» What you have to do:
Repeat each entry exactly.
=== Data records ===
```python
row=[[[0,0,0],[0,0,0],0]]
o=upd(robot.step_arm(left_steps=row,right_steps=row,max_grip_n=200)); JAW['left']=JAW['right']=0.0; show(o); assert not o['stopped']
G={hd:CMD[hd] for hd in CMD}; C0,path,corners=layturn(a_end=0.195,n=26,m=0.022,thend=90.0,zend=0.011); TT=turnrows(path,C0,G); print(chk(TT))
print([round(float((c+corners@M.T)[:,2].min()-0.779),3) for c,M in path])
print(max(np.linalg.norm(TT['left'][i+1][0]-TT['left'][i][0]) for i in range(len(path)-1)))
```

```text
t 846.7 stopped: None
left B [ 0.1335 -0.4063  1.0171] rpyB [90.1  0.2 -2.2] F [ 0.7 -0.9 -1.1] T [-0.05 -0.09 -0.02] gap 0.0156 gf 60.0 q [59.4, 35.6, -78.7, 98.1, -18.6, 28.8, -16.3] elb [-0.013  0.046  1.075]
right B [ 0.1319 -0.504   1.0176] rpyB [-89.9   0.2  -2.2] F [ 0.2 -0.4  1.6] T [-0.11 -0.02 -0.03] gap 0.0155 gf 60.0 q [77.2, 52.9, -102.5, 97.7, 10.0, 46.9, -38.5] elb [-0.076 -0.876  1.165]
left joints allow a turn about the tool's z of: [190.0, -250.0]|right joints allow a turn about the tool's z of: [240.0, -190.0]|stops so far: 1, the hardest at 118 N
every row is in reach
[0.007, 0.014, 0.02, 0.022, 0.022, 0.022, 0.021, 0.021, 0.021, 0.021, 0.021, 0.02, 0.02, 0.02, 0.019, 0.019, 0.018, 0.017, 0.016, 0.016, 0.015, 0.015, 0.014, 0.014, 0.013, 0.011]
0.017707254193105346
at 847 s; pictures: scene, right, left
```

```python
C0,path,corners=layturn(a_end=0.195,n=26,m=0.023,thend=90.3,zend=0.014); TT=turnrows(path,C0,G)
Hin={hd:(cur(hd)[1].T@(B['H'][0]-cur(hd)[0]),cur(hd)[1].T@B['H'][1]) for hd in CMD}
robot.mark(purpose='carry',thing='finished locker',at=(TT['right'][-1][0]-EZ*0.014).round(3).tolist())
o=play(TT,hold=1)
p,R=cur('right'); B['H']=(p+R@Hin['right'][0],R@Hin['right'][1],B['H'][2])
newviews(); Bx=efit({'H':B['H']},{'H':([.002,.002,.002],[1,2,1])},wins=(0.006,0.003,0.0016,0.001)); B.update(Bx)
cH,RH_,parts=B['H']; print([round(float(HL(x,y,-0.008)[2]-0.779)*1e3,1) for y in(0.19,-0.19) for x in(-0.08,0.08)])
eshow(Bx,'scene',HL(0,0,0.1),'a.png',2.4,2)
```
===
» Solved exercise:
```python
row=[[[0,0,0],[0,0,0],0]]
o=upd(robot.step_arm(left_steps=row,right_steps=row,max_grip_n=200)); JAW['left']=JAW['right']=0.0; show(o); assert not o['stopped']
G={hd:CMD[hd] for hd in CMD}; C0,path,corners=layturn(a_end=0.195,n=26,m=0.022,thend=90.0,zend=0.011); TT=turnrows(path,C0,G); print(chk(TT))
print([round(float((c+corners@M.T)[:,2].min()-0.779),3) for c,M in path])
print(max(np.linalg.norm(TT['left'][i+1][0]-TT['left'][i][0]) for i in range(len(path)-1)))
```

```text
t 846.7 stopped: None
left B [ 0.1335 -0.4063  1.0171] rpyB [90.1  0.2 -2.2] F [ 0.7 -0.9 -1.1] T [-0.05 -0.09 -0.02] gap 0.0156 gf 60.0 q [59.4, 35.6, -78.7, 98.1, -18.6, 28.8, -16.3] elb [-0.013  0.046  1.075]
right B [ 0.1319 -0.504   1.0176] rpyB [-89.9   0.2  -2.2] F [ 0.2 -0.4  1.6] T [-0.11 -0.02 -0.03] gap 0.0155 gf 60.0 q [77.2, 52.9, -102.5, 97.7, 10.0, 46.9, -38.5] elb [-0.076 -0.876  1.165]
left joints allow a turn about the tool's z of: [190.0, -250.0]|right joints allow a turn about the tool's z of: [240.0, -190.0]|stops so far: 1, the hardest at 118 N
every row is in reach
[0.007, 0.014, 0.02, 0.022, 0.022, 0.022, 0.021, 0.021, 0.021, 0.021, 0.021, 0.02, 0.02, 0.02, 0.019, 0.019, 0.018, 0.017, 0.016, 0.016, 0.015, 0.015, 0.014, 0.014, 0.013, 0.011]
0.017707254193105346
at 847 s; pictures: scene, right, left
```

```python
C0,path,corners=layturn(a_end=0.195,n=26,m=0.023,thend=90.3,zend=0.014); TT=turnrows(path,C0,G)
Hin={hd:(cur(hd)[1].T@(B['H'][0]-cur(hd)[0]),cur(hd)[1].T@B['H'][1]) for hd in CMD}
robot.mark(purpose='carry',thing='finished locker',at=(TT['right'][-1][0]-EZ*0.014).round(3).tolist())
o=play(TT,hold=1)
p,R=cur('right'); B['H']=(p+R@Hin['right'][0],R@Hin['right'][1],B['H'][2])
newviews(); Bx=efit({'H':B['H']},{'H':([.002,.002,.002],[1,2,1])},wins=(0.006,0.003,0.0016,0.001)); B.update(Bx)
cH,RH_,parts=B['H']; print([round(float(HL(x,y,-0.008)[2]-0.779)*1e3,1) for y in(0.19,-0.19) for x in(-0.08,0.08)])
eshow(Bx,'scene',HL(0,0,0.1),'a.png',2.4,2)
```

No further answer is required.